No obstante, Cristián Castillo comparte que en la práctica eso no se cumple o resulta insuficiente. “No se trata únicamente de instalar un lactario o sala de lactancia, eso por sí solo no va a garantizar que las mujeres puedan ejercer su derecho, también importa el ámbito de la empresa, la cultura organizacional, la flexibilidad, el apoyo, el liderazgo y la eliminación de estigmas”, subraya.
En esa línea, Ana María Flores, especialista en políticas inclusivas para la Red CCE por la Primera Infancia, señala que la legislación es mayoritariamente orientativa pero no obligatoria. “La ley no establece una obligación general para las empresas, te dice cómo ponerla (la sala de lactancia), pero no que es una obligación y debería serlo”.
Además, reconoce que el mayor desafío es lograr que las mujeres se sientan seguras no sólo de usar un lactario sin enfrentar comentarios despectivos, sexismo o machismo, sino mantenerse en el mercado laboral.
“Los indicadores de rotación y retención muestran que la mayor pérdida de talento femenino ocurre después del periodo de maternidad”, lamenta. Agrega que el salario de las mujeres puede verse afectado alrededor de un 24% sólo por el embarazo debido a que son excluidas y el problema sigue latente en el puerperio.
Además de la falta de espacios y políticas de apoyo, la ausencia de acompañamiento durante el proceso de lactancia puede generar complicaciones de salud y afectar la permanencia laboral de las mujeres. Ana María Flores menciona que muchas trabajadoras no aprendieron a amamantar y eso puede generar complicaciones como la mastitis.
Recuerda el caso de una mujer a la que nunca le prohibieron de forma explícita que amamantara, pero le resultaba difícil hacerlo porque cuando decía que iba a extraerse leche su jefe hacía gestos de desaprobación. “El resultado fue que terminó hospitalizada por una mastitis y renunció a su trabajo”.
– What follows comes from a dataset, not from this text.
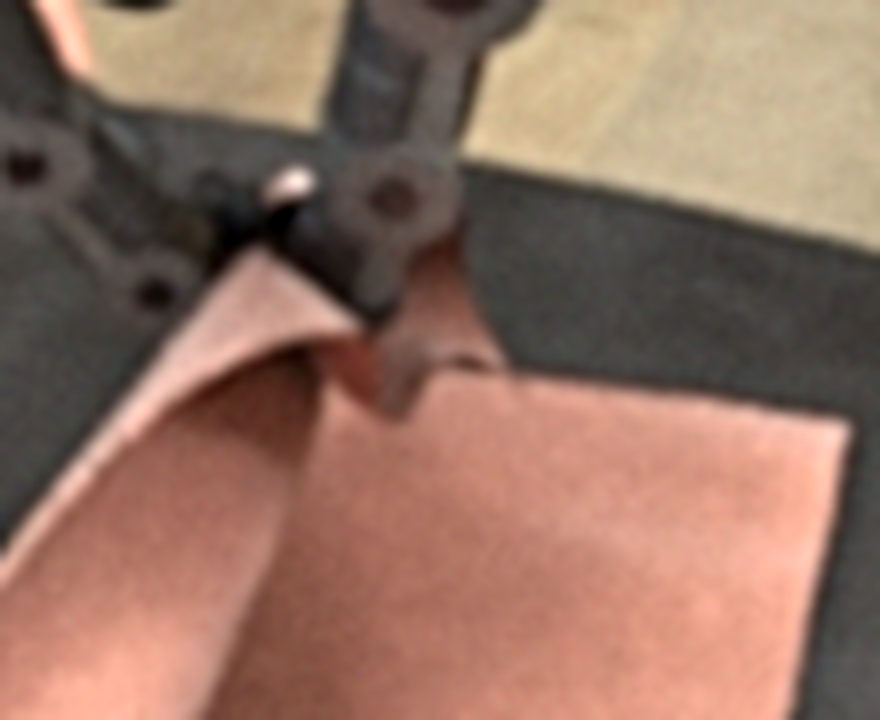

La falta de condiciones adecuadas para las madres lactantes tiene un impacto en el ausentismo. La Guía para la instalación y funcionamiento de salas de lactancia destaca que los bebés no amamantados tienen mayor riesgo de enfermedades infecciosas, lo que eleva el ausentismo de las madres entre un 30% y 70 por ciento.
UNICEF resalta que una “lactancia exitosa no depende solamente de las mujeres, sino del estímulo, apoyo y protección de toda la sociedad, incluyendo a los miembros de familia, el gobierno, los profesionales de la salud, y los empleadores”.
No obstante, las especialistas coinciden en que el principal desafío es garantizar condiciones laborales que permitan a las mujeres ejercer su derecho a la lactancia sin enfrentar estigmas y contar con espacios adecuados, entendiendo que no se trata de un asunto sólo de ellas.
Agregan que avanzar en políticas públicas dirigidas a la lactancia y maternidad favorece a las trabajadoras, a sus hijos y mejora el clima laboral, incrementa la lealtad hacia la empresa y reduce los niveles de ansiedad y depresión, lo cual contribuye a la retención del talento femenino.